Ever since the moment he’d set eyes on Charlie, he’d wanted to try to capture her unique beauty and her irrepressible spark, even if he didn’t have a prayer of actually doing her justice. Of course, he’d make sure she never found his drawings.
He flipped past a dozen sketches of his parents in the sketchbook before he found a fresh page. It still grated on him that he’d never been able to shine a light on their addictions. Though they were no longer alive, he was still d
rawing them, still trying to understand why they’d lived their lives as they had—why they’d chosen booze and parties over a life with him.
On the fresh page, he put pencil to paper and quickly worked to try to bring Charlie to life beneath his fingers—her beautiful, expressive eyes, filled with heartache and pain but also with such joy it floored him. He hated that he didn’t have the skills to get what he saw in his head onto the paper, but at the very least he hoped the pencil would reveal things he couldn’t see with the naked eye. There was so much he wanted to figure out about the woman who commanded his attention like no one else ever had.
Charlie had been helpless to cure her father’s illness, and now clearly felt helpless to ease her mother’s suffering. Just as he’d been helpless against the liquor in his parents’ cabinets. It hadn’t mattered how much gin or beer he poured down the drain or how little money there was in the house, somehow there was always enough for another bottle and another party.

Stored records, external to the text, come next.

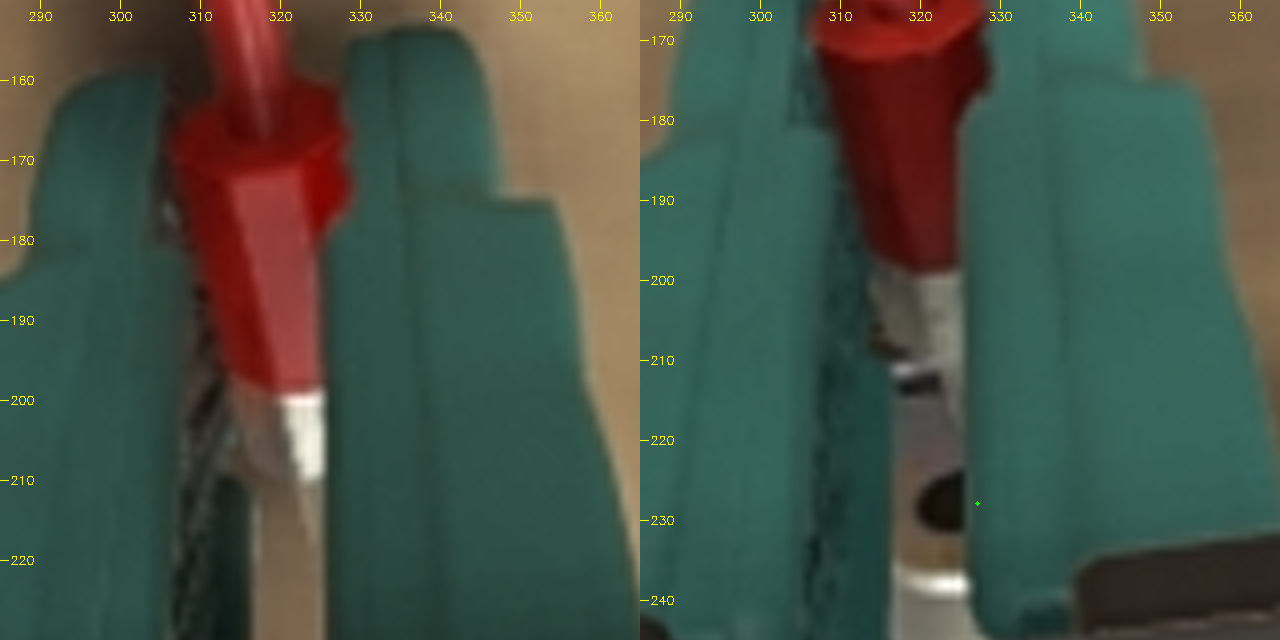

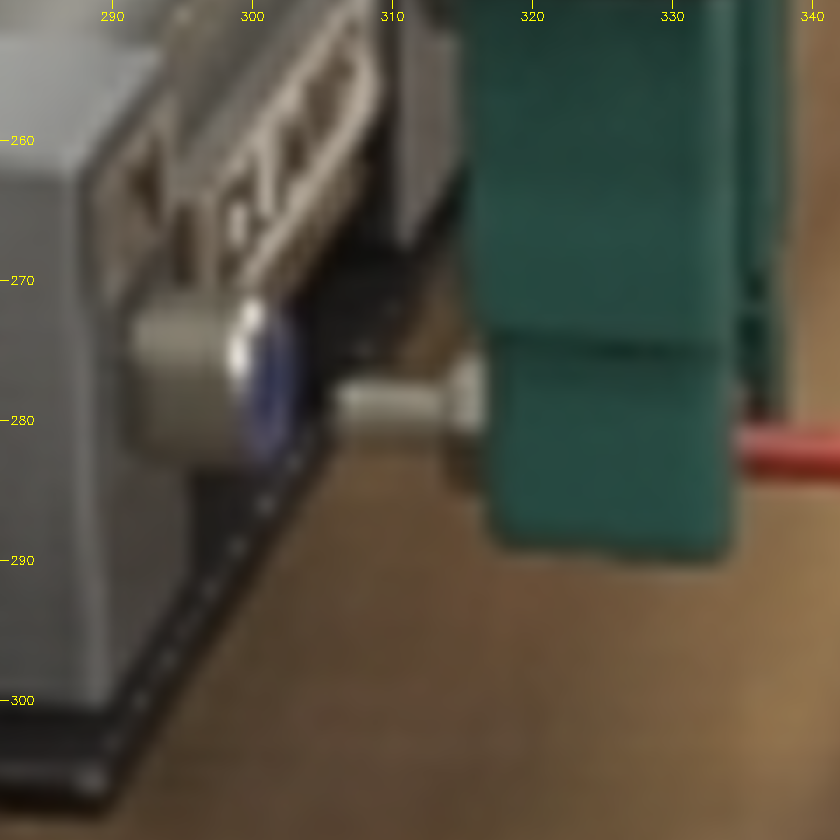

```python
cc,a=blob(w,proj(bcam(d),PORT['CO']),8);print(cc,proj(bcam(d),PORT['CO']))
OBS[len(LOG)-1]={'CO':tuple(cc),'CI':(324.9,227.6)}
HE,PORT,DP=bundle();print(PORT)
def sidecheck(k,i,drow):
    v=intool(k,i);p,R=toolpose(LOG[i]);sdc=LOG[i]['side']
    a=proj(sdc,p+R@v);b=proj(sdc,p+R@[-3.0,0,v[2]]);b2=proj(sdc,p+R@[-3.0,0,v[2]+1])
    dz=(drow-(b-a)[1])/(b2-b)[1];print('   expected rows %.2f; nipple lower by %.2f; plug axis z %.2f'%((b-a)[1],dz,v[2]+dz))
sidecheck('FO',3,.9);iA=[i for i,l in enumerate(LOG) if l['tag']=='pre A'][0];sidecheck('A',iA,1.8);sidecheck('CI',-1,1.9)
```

Susan and Bob Spencer took him in on the nights when his own parents seemed to have forgotten they had a son. His thirteenth birthday had been just around the corner when his mom woke from a drunken stupor long enough to ask where he’d been the night before, telling him that he was her son and he needed to come home to her. She’d helped him throw out the bottles, and he’d thought things would change. He thought he mattered to her. He’d had hope for a whole week. Until his dad wanted to have a little fun, just a night out, one night.
Once again they forgot they had a son who desperately wanted to see them clean and sober. He’d moved in with Bob and Susan on his thirteenth birthday. This time, neither of his parents had seemed to miss him.
Over the next five years, no amount of AA meetings, rehab, or liquor down the drain had done a thing. He’d suffered with them through the DTs, but they’d never stuck it out. The moment his back was turned, they’d find another drink. Until finally his mother had fallen, hit her head on the edge of the coffee table, and never woken up again. He’d often wondered if his dad had died in that car crash because his luck had finally run out? Because guilt had finally soaked through his sodden conscience? Or was it simply that Ian Montgomery couldn’t live without his wife Olive?